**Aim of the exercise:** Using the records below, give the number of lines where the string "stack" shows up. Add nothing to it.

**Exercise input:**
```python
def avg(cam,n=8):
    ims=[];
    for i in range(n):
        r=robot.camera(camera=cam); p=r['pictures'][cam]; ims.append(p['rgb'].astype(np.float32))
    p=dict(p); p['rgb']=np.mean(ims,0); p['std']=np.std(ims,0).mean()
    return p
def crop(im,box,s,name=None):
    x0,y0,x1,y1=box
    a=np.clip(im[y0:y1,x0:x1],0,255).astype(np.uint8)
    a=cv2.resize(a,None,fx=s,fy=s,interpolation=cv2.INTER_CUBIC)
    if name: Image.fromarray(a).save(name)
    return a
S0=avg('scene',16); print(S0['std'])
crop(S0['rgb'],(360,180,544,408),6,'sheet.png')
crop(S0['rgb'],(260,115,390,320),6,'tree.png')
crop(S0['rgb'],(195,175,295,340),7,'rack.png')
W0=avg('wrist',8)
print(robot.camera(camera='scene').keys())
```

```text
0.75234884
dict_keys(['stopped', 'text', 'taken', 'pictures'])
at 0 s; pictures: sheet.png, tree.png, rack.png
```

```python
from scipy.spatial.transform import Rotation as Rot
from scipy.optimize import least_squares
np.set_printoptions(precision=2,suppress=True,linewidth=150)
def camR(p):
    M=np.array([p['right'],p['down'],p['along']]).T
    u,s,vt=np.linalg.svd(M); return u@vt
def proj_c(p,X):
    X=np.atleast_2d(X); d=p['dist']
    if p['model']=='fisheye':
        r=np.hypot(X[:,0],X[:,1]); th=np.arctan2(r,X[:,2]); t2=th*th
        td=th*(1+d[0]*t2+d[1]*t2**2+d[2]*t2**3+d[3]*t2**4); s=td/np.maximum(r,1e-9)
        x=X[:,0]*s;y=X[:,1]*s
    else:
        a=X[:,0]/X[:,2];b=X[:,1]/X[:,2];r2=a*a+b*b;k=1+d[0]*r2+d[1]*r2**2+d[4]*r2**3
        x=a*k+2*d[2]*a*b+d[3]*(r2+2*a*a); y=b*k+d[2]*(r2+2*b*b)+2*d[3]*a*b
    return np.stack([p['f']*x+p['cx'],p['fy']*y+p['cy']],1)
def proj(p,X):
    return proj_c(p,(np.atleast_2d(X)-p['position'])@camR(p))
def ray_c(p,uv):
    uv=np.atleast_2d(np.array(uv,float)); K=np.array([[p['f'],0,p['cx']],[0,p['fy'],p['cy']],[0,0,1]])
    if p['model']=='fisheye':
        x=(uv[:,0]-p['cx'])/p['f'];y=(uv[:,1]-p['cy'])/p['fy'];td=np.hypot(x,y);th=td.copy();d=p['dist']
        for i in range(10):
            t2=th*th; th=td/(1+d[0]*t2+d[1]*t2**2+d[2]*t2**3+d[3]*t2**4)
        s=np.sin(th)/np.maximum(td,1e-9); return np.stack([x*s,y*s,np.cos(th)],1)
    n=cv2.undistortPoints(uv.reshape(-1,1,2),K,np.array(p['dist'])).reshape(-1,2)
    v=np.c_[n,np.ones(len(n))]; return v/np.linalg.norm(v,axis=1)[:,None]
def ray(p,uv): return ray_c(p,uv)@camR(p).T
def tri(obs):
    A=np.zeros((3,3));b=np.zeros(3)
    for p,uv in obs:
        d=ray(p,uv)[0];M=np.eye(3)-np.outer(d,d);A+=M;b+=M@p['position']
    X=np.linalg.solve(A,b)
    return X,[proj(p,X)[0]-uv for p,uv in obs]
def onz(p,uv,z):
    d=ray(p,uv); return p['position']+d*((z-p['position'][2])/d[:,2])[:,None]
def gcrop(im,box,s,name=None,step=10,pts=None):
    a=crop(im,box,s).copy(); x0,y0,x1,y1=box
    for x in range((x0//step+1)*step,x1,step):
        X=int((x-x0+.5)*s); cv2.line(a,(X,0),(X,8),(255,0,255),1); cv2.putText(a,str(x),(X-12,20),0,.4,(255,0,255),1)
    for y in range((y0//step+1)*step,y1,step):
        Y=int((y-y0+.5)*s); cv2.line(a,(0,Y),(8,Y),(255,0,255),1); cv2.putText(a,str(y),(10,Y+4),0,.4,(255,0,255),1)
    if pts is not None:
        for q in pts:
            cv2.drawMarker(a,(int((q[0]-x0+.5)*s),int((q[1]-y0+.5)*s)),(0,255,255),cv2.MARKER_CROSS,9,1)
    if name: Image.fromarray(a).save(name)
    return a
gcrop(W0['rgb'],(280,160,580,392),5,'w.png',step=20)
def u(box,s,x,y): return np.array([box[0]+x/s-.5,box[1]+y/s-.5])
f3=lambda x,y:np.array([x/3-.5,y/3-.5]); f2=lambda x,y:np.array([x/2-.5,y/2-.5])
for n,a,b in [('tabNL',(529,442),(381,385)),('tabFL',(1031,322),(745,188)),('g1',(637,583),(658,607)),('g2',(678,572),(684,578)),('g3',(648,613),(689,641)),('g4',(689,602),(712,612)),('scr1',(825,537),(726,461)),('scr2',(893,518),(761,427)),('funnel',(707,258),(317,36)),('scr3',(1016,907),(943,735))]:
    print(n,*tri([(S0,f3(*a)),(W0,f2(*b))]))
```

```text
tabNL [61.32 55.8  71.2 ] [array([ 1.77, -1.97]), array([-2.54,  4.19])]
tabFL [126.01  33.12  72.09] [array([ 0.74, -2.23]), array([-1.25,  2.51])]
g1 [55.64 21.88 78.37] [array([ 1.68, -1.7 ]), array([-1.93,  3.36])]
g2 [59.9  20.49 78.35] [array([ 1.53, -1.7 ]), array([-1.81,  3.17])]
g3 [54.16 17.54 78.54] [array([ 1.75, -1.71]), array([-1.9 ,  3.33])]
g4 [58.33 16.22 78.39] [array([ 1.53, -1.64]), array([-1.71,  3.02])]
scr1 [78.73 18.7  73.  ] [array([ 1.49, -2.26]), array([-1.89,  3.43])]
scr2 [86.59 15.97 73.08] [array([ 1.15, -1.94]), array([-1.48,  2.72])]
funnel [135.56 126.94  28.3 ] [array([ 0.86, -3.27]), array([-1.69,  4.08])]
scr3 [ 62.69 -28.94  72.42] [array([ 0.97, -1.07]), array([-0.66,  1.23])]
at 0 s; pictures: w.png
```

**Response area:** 2